Name for a school of thought regarding religious diversity?
Is there a name for the doctrine which claims that all religions are epistemically/veridically disjunct from each other?
To elaborate, a lot of critics of religion seem to presume that divergence of religion on any particular belief entails that they either don't refer to the same features of the world, or that they conceive of the world in an irreconcilable way. They express in certain common criticisms such as: "but which religion is the correct one?" or "which God?", and "God is a personal belief and varies greatly from religion to religion".
Their view seems to amount to thinking that there can be no common framework that would provide the pathway of reasoning to a "correct" answer with regards to religious questions. In other words that religious disputes cannot be solved because there's no reliable source of reason for solving them? It seems to be a view a lot of atheists and agnostics have.
To elaborate, a lot of critics of religion seem to presume that divergence of religion on any particular belief entails that they either don't refer to the same features of the world, or that they conceive of the world in an irreconcilable way. They express in certain common criticisms such as: "but which religion is the correct one?" or "which God?", and "God is a personal belief and varies greatly from religion to religion".
Their view seems to amount to thinking that there can be no common framework that would provide the pathway of reasoning to a "correct" answer with regards to religious questions. In other words that religious disputes cannot be solved because there's no reliable source of reason for solving them? It seems to be a view a lot of atheists and agnostics have.
Comments (52)
ChatGPT says: "Yes, the doctrine you are referring to is called religious exclusivism. Religious exclusivism is the belief that one's own religion is the only true religion and that all other religions are false. This belief can manifest in different ways, such as the belief that only those who believe in a certain religion will attain salvation, or the belief that other religions are based on false beliefs or worship false gods. Religious exclusivism stands in contrast to religious pluralism, which holds that multiple religions can be true or valid, and that different paths or ways of understanding the divine can coexist."
And if ChatGPT doesn't know everything, ask Wiki:
https://en.wikipedia.org/wiki/Religious_exclusivism
That framework sounds like what one would need to compare religions with each other. Are there critics of religion who reject such comparisons?

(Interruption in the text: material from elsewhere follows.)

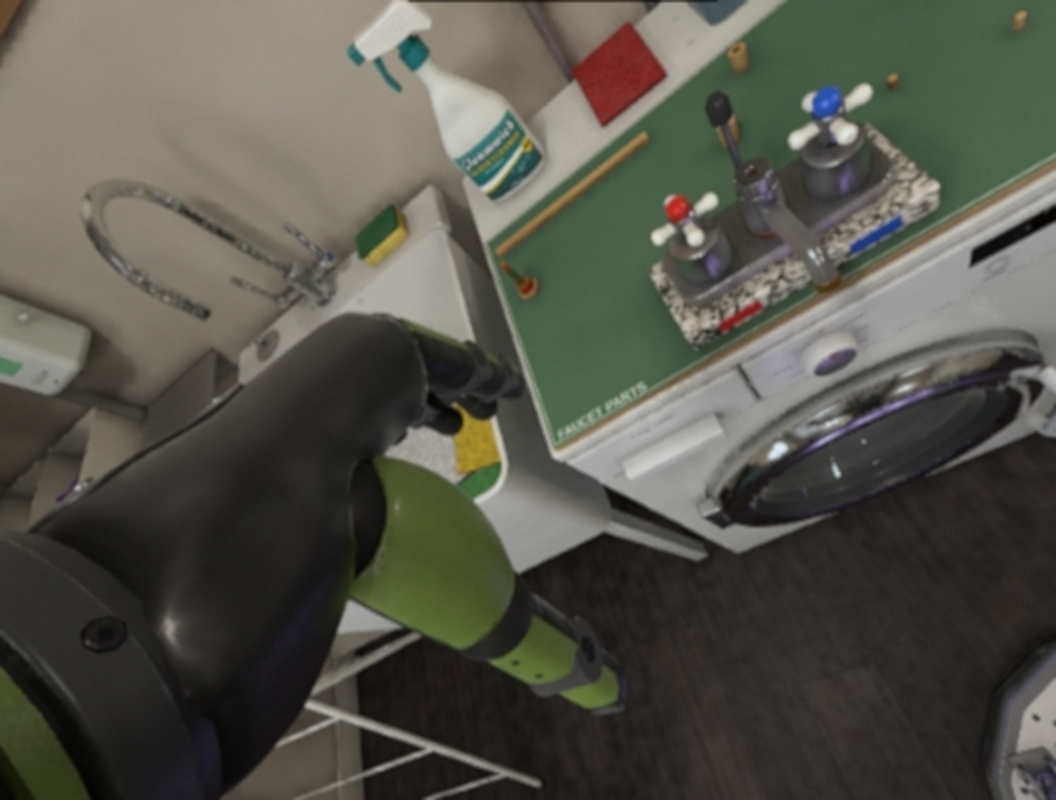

As an atheist, I have some sympathy for this view. There is also a position called ignosticism which says that the concept of god's and goddesses are meaningless since there are no coherent or unambiguous definitions. I also have sympathy for this. Gods may be seen as either as a kind of magic man, or as a benign, unknowable, essentially amorphous 'energy' or force. It does seem incoherent.

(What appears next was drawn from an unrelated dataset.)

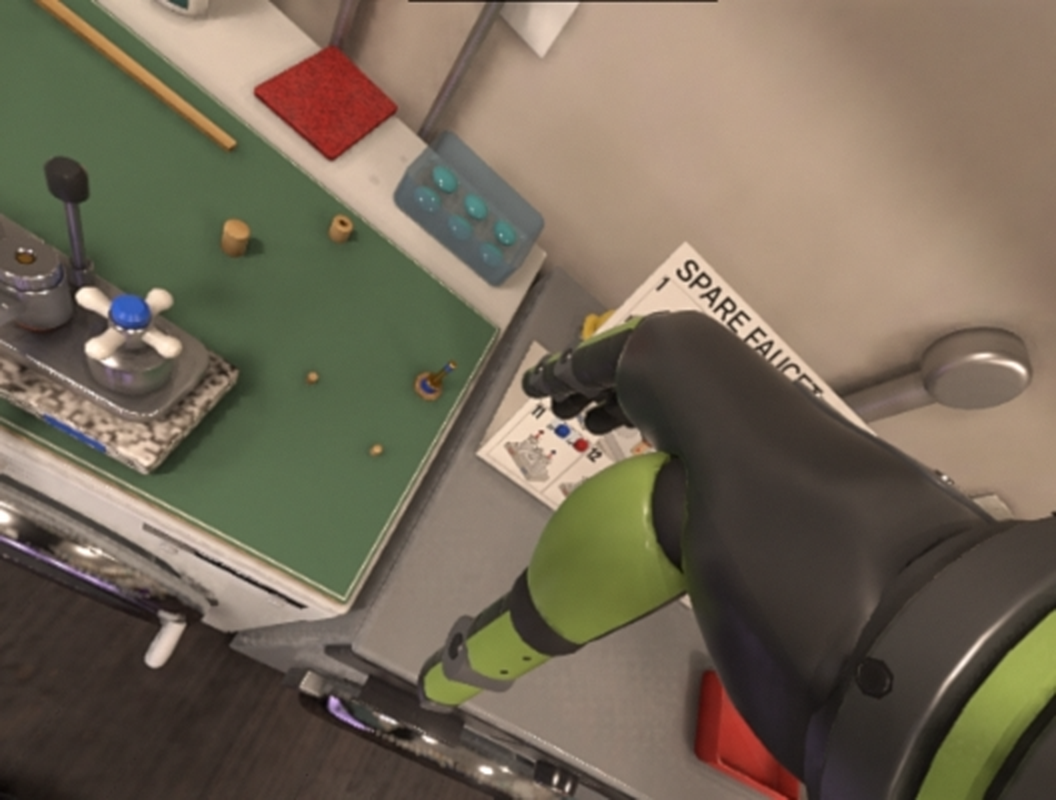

Obviously there are venerable and comprehensive traditions of syncretism and perennialism - which seek to find (often rather crudely) common themes and values of religions, or seek to blend traditions in the hope of arriving at an overarching truth - but it's worth remembering that since religion can't really be defined in the first place ( a discussion elsewhere on the forum), this kind of enterprise might be seen to be precarious, muddled and insecure.
It is sophistical for Harris to use the diversity of religious expression to bolster his simple unitary view.

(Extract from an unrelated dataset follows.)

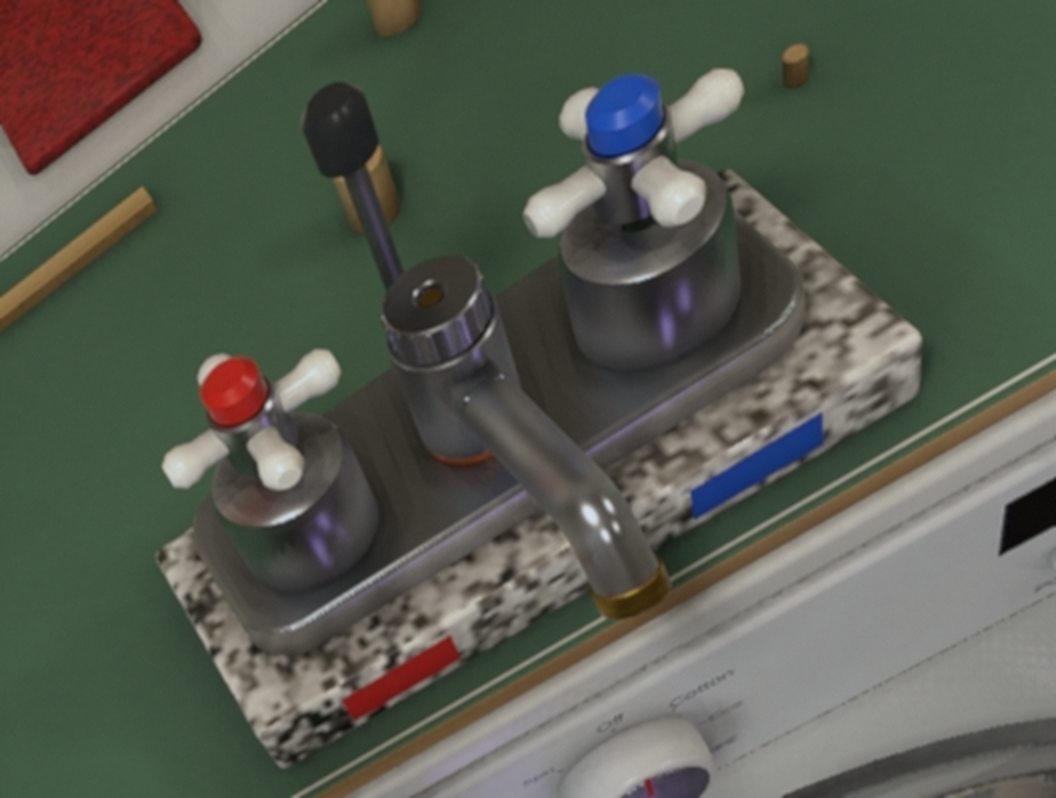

His emphasis upon the propositions of what is believed reflects the ritual importance of reciting the creed in many versions of Christianity. To cancel all religions on the basis of this model is oddly as chauvinistic as those who insist that it is the only truth. No sincere effort to compare religions can afford such baggage.
Mythology (i.e. cults, folklores).
Would this be religious pluralism? To quote Wikipedia: "Religious pluralism holds that various world religions are limited by their distinctive historical and cultural contexts and thus there is no single, true religion. There are only many equally valid religions."
Religious pluralism treats each religion as disjunct; to my mind that's what separates it from perennialism, which takes all religions to be pointing towards a single unified religious truth. Mythography treats all religions as fictions; thus it gives them all the same epistemological status.
Indifferentism is used to describe the non-committal belief that no one religion is better than any other, and there is "apatheism," which denotes a lack of interest in the truth of religious claims.
I am not sure if there is a specific sub-type of religious pluralism that specifies that all religions are epistemologically disjunct, but that each system is valid "onto itself." The term is fuzzy, and sometimes just used to denote tolerance, but some post-modern versions talk about "different types of truth."
Quoting Oxford Dictionary
Or the definition by Emile Durkheim? "A unified system of beliefs and practices relative to sacred things, that is to say things set apart and forbidden - beliefs and practices which unite into one single moral community called a church, all those who adhere to them."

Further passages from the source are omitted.